Design your own architectural Bee Home - Grand Designs Magazine

Design your own architectural Bee Home

Try this clever software to design and fabricate your own architectural bee habitat for the garden

By Hugh Metcalf |

IKEA’s research and design lab SPACE10 has launched an open-source platform for designing, downloading and making architectural bee habitats for World Bee Day 2020.

Bees are vital to ecosystems and life as we know it – did you know that they’re essential to one third of the global food supply and that 90% of the world’s flowering pants rely on insect pollination?

Despite this human impact has put these pollinators at risk, with loss of habitat, increased use of pesticides, climate change and invasive species all playing a role in falling numbers of wild bees.

space10 beehome design - photo by Irina Boersma - grand designs

Photo: Irina Boersma

While there are many initiatives around to save the bees, including promoting environmental practices that preserve bee habitats, this year for World Bee Day, IKEA’s research lab SPACE10 is appealing to the design-conscious with this open-source Bee Home design concept.

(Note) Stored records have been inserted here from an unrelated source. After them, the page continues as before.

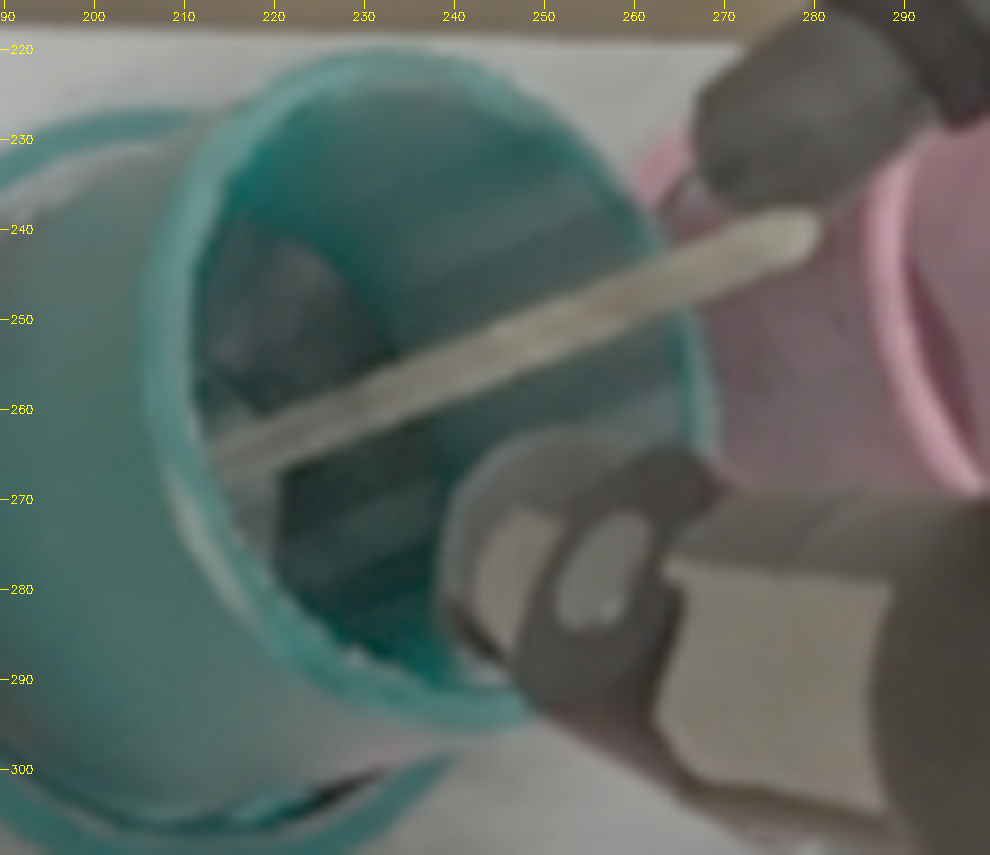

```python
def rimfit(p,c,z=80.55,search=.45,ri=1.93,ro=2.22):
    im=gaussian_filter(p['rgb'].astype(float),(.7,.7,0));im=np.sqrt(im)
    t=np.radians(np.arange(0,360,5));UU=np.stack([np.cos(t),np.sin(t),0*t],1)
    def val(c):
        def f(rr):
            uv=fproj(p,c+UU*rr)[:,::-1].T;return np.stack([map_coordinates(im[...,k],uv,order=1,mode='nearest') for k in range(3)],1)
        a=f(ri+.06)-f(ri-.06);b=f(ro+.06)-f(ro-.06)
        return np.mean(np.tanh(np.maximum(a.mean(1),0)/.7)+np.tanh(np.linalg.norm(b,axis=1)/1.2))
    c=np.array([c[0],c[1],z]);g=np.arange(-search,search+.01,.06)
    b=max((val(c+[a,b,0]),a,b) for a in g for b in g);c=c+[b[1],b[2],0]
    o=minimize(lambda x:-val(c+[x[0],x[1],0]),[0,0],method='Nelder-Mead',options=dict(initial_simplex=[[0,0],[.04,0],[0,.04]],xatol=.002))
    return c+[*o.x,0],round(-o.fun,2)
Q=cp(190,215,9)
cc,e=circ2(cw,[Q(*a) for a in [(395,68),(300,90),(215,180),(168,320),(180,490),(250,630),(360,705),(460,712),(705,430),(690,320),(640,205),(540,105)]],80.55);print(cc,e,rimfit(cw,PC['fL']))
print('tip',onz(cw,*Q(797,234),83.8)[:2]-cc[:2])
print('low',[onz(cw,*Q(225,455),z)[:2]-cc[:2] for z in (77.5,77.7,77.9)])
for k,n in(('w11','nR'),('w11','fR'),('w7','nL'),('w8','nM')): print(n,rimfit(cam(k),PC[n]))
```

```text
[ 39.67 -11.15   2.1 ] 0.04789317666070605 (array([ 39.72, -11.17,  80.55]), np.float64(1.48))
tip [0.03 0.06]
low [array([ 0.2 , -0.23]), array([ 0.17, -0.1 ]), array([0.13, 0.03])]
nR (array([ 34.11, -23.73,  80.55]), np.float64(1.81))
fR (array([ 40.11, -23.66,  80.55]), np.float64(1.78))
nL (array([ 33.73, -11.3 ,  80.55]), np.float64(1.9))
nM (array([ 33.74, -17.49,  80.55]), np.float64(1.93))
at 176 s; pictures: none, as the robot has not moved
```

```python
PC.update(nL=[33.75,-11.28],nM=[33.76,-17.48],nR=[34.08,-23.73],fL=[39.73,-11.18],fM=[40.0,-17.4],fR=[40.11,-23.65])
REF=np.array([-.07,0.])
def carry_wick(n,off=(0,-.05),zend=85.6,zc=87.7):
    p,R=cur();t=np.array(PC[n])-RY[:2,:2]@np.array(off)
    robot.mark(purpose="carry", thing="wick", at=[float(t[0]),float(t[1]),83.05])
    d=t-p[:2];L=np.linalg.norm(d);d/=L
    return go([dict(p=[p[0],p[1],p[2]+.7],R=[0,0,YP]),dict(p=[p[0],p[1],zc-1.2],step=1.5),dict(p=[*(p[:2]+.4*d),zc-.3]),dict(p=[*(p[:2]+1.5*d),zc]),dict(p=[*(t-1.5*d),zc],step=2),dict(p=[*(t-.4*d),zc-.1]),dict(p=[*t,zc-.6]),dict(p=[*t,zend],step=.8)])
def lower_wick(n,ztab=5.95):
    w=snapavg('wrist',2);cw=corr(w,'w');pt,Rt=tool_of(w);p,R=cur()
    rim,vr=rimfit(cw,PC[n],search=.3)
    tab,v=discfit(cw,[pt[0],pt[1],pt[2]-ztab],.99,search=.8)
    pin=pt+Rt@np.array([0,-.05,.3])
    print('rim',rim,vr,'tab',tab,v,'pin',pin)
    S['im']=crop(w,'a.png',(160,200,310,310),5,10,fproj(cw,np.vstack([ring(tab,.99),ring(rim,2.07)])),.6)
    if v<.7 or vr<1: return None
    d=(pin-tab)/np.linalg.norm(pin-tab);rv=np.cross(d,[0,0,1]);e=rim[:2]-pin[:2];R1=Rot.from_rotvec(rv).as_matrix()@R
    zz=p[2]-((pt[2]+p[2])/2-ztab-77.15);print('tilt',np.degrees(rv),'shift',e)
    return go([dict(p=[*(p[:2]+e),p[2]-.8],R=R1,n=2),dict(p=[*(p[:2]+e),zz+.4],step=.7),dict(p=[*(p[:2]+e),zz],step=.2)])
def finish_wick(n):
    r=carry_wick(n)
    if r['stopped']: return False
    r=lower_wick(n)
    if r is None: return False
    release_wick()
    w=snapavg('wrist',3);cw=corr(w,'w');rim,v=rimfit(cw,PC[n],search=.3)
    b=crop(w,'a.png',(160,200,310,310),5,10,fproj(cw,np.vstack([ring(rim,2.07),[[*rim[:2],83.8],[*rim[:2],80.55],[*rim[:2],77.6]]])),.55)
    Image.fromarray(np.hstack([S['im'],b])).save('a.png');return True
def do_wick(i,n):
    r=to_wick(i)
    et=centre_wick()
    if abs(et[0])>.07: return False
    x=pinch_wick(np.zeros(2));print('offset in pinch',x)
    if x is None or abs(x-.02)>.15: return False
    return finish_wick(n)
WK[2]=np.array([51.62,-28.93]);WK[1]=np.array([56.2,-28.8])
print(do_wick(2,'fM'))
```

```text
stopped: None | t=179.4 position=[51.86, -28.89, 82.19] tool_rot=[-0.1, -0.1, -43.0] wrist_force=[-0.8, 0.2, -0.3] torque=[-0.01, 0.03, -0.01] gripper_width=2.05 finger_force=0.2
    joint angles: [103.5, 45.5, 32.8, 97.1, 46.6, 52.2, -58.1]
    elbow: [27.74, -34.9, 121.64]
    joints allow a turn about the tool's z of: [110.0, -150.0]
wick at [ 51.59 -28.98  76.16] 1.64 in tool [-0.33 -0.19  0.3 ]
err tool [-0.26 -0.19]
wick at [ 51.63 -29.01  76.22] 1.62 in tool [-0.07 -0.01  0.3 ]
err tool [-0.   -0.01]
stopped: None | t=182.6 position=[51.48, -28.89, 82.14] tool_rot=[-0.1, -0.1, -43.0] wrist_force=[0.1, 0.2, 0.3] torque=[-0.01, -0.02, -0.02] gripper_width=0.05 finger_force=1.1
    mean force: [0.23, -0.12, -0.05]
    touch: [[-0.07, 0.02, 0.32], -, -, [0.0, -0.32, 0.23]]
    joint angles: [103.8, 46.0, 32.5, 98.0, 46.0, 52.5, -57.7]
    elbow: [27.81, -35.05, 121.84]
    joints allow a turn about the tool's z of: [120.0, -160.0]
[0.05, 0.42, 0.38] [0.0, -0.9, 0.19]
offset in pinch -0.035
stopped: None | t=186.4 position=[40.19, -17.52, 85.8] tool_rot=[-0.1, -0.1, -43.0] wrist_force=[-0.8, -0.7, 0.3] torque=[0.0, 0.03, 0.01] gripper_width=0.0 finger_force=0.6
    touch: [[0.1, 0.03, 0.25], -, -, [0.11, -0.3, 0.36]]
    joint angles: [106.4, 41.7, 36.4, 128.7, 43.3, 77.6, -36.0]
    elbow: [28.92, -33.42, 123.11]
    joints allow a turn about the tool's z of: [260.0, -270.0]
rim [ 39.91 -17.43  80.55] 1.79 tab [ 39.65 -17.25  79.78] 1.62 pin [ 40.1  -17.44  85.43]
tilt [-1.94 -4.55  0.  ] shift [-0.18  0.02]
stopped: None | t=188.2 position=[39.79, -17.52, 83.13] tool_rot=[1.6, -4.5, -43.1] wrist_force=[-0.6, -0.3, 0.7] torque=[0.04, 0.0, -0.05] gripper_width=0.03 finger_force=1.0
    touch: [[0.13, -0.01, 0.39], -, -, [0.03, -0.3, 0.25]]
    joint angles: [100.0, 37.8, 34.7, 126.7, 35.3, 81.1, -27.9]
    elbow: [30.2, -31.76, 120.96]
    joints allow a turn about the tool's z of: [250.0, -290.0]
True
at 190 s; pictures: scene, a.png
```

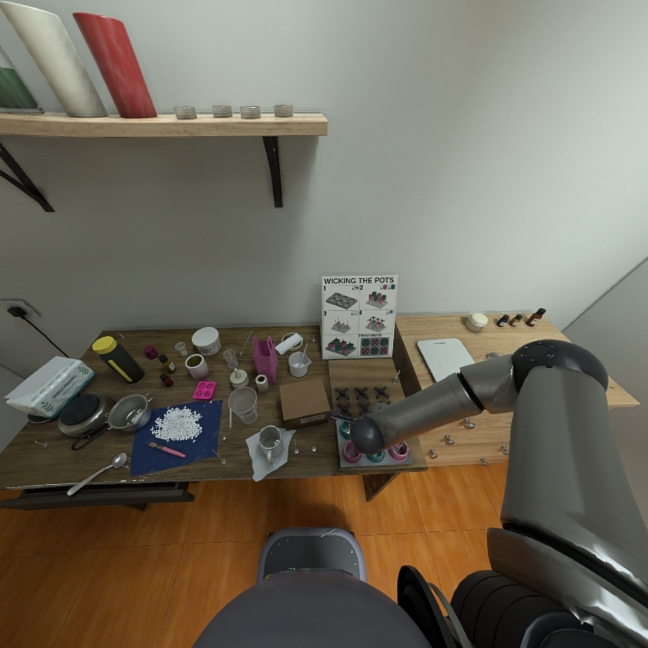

Open-source is a buzzword for a type of software that is developed as a public collaboration, and in this instance it allows users to create custom Bee Home designs.

Once created, the schematics for this can be downloaded, and then sent to a local ‘Makerspace’ to be fabricated – you can find your local Makerspace via the dedicated Bee Home website.

Hero Image 2 amin SPACE10 Bee Home Web Photo by Irina Boersma

Photo: Irina Boersma

The Bee Home is designed for solitary bees, rather than honeybees. 90% of bee species are solitary and a single solitary bee could provide as much pollination as 120 honeybees.

As they don’t produce honey, they also have nothing to protect, so can be welcome garden guests even around children and pets.

Male solitary bees don’t have a sting, and every female is a queen that can have up to 20-30 offspring.

Photo: Brendan Austin

Photo: Brendan Austin

The project was created in collaboration with design studio Bakken & Bæck and designer Tanita Klein.

‘I want people to design a dream home for bees that provides the perfect environment for their offspring, while at the same time being incredibly easy to design, assemble and place. It was important for me that Bee Home is aesthetically pleasing and almost feels like you’ve added a sculpture to your garden or your balcony. This project really exemplifies how design can do good for both people and their environment,’ Tanita says.

The project acts as an example of how future projects can encourage brands to design with people, rather than just for people.